Aug. 19, 2020 – By Steve Arnold
A racist has been unmasked in Canada’s military, prompting new calls for the Armed Forces to get tough with members who don’t represent the country’s values.
The Canadian Anti-Hate Network (whose Chair is CJR publisher Bernie Farber) and the Canadian Friends of Simon Wiesenthal Center want action after a Royal Canadian Navy reservist in Calgary was revealed to be a member of an online neo-Nazi hate group.
Initial anger grew even hotter after Leading Seaman Boris Mihajlovic was accused of trying to sell military-grade weapons to another hate group. There is no evidence a deal was ever completed and Mihajlovic was later reinstated to the navy after claiming he has been rehabilitated and no longer holds racist views.
In 2019 Kurt Phillips, now a director of the Canadian Anti-Hate Network, was among the first to raise an alarm about the alleged arms deal. Mihajlovic was later identified by alternative media site Unicorn Riot.
“(Mihajlovic) is a person who kind of stood out for me,” Phillips said in an interview. “The big concern here is the Forces and their reaction to this. Our concern now is, what is the Canadian military doing about this?”
Phillips said the Canadian Armed Forces have a long-established pattern of side-stepping such issues by slapping the wrists of members caught making racist statements or being involved in demonstrations.
“It’s in the nature of institutions like this to just want controversy to go away,” he said. “They will circle their wagons and say what they need to.”
That’s what he said happened in 2017 when five Canadian sailors were identified as part of a crowd that disrupted a Native protest in a park named for Lord Edward Cornwallis.
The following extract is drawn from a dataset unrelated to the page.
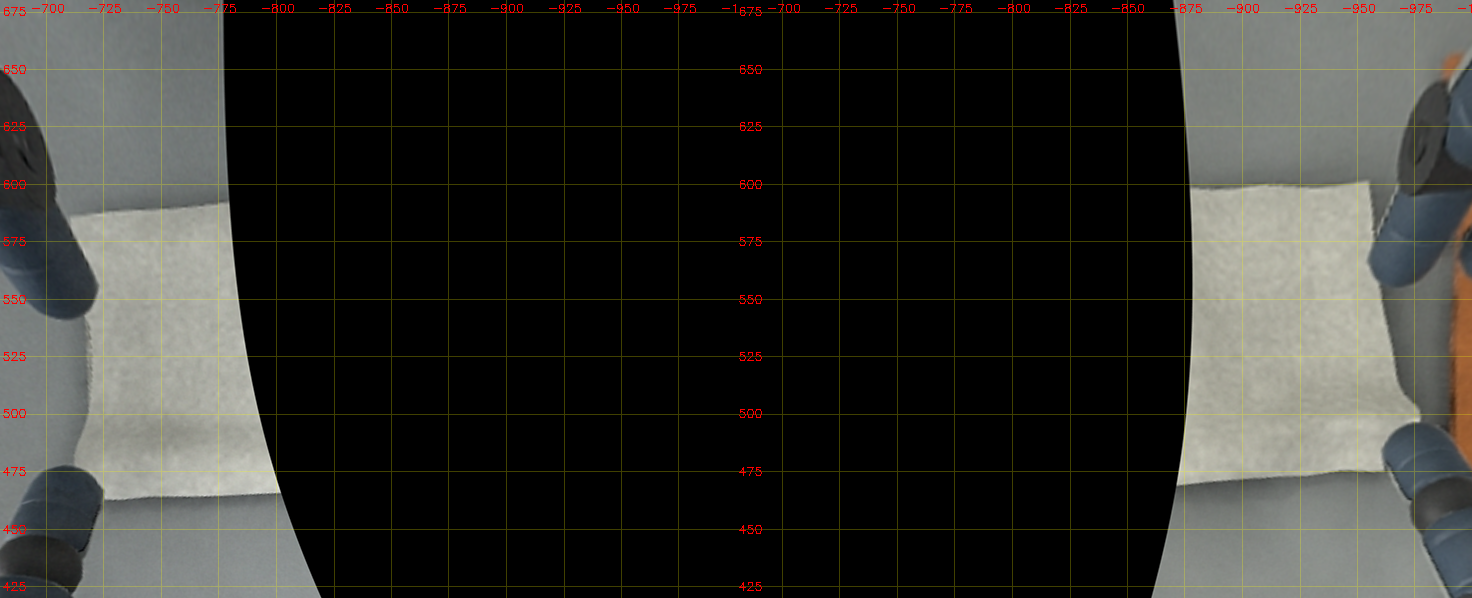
A founder of Halifax, the British officer is also the author of a policy of genocide against the area’s Indigenous population.
Four of the sailors faced a period of probation but were returned to active duty. The fifth left the military.
“The military seems to treat these incidents as an exercise in public relations,” he said. “It’s a case of saying the right things but not taking the extra step.”
In the most recent case, leaders of FSWC met recently with Vice-Admiral Art McDonald, commander of the Royal Canadian Navy, who promised a “command-level review” of the investigation into the allegations and the decision to keep Mihajlovic in the Forces.
In its new release following that meeting, FSWC said it asked the admiral to “ensure that (Mihajlovic) faces justice for his participation in neo-Nazi terrorist organization Blood & Honour; for his efforts to foment a ‘race war’ against Jews and others, and for his attempts to offer for sale military-grade weaponry to other white supremacists.”
FSWC said McDonald also told the group that the Navy is committed to combating discrimination, racism and antisemitism within its ranks and to reflecting the values of Canadians by promoting diversity and tolerance.
Mihajlovic’s racist activities were revealed by Unicorn Riot and CBC in December. CBC reported his hate group activities include serving as an administrator of the now-defunct Iron March forum, a neo-Nazi website. He was also involved with Blood & Honour for at least four years and its armed branch, Combat 18, a group the Canadian government identified last summer as a terrorist organization.
Mihajlovic told the public broadcaster he hasn’t been involved with such groups since Iron March shut down in 2017 and now he realizes he was wrong and rejects racist views.
“I want people to know that I’m a very different person than I was,” he said. “I just want people to know that the people in these groups really need mental help and therapy.”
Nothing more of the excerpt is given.